Они вышли на склон и теперь своими глазами увидели огромную огороженную площадь, усеянную, словно пухом из разорванной подушки, белыми живыми точками.
Неизвестно, где кончалась земля и начиналась вода, потому что утки сплошной массой покрывали и берег, и пруд, двигались какими-то концентрическими кругами, а в одном месте, куда, видно было, все стремились и где маячили фигурки работниц, сыпавших что-то из ведер, творилось нечто подобное кипящему котлу.
Кусты под изгородью зашуршали, и вышел хромой человек, неся в обеих руках за лапы, как охотник, с дюжину мертвых уток.
— Что он, зачем он? — подозрительно спросил прокурор.
— Дохнут, окаянные.
— То есть как?
— Да кто их знает. Столько тысяч — которую затопчут или от жары, а то что-нибудь сглотнула. Ведь тут их, почитай, целый город народу, кто-нибудь да и помрет.

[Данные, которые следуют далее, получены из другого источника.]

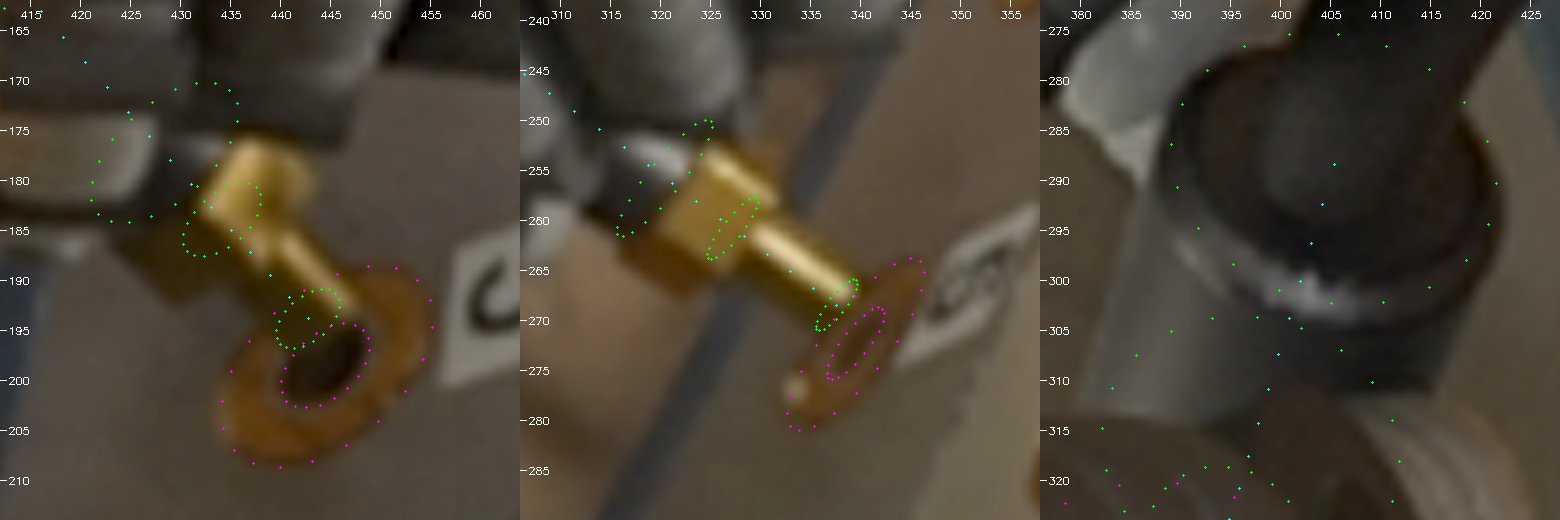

— Сторожей много держите? — деловито поинтересовался милиционер.
— Вот этот один, хромой.
— На такое хозяйство? — усомнился Крабов. — А не мало?
— Нет, ничего. Собственно, и ему делать нечего, разве дохлых собирает.
— Скажите, пожалуйста, и не воруют? — недоверчиво покачал головой прокурор, глядя на жиденькую изгородь, которую перешагнул бы и теленок.
— Изгородь слаба, — согласился Савин. — Воровать не воруют, но сами иногда сквозь щели уходят. На нижний пруд — там их трудно взять.
— Списываете или как?
— Зачем? Подожду, пока побольше соберется, тогда мальчишки гонят лодкой. Бывает, живут на воле недели по две, иная жирнее становится, чем на наших харчах.
— Помилуйте, но я не совсем понимаю: ведь так каждый может прийти и забрать? — воскликнул прокурор.
— А кому там они нужны!
— Вы ее сперва поймайте попробуйте, — заметил Крабов.
— Но ночью, скажем, спящую, уж я не знаю, но все-таки…
Было видно, что объяснение Савина его не убедило, и он все косился на изгородь.
На склоне к нижнему пруду негусто росли вишневые деревья, усеянные уже чернеющими ягодами. Дорога шла прямо сквозь вишни; среди них паслись две стреноженные лошади, третья распуталась и бродила, волоча за собой веревку.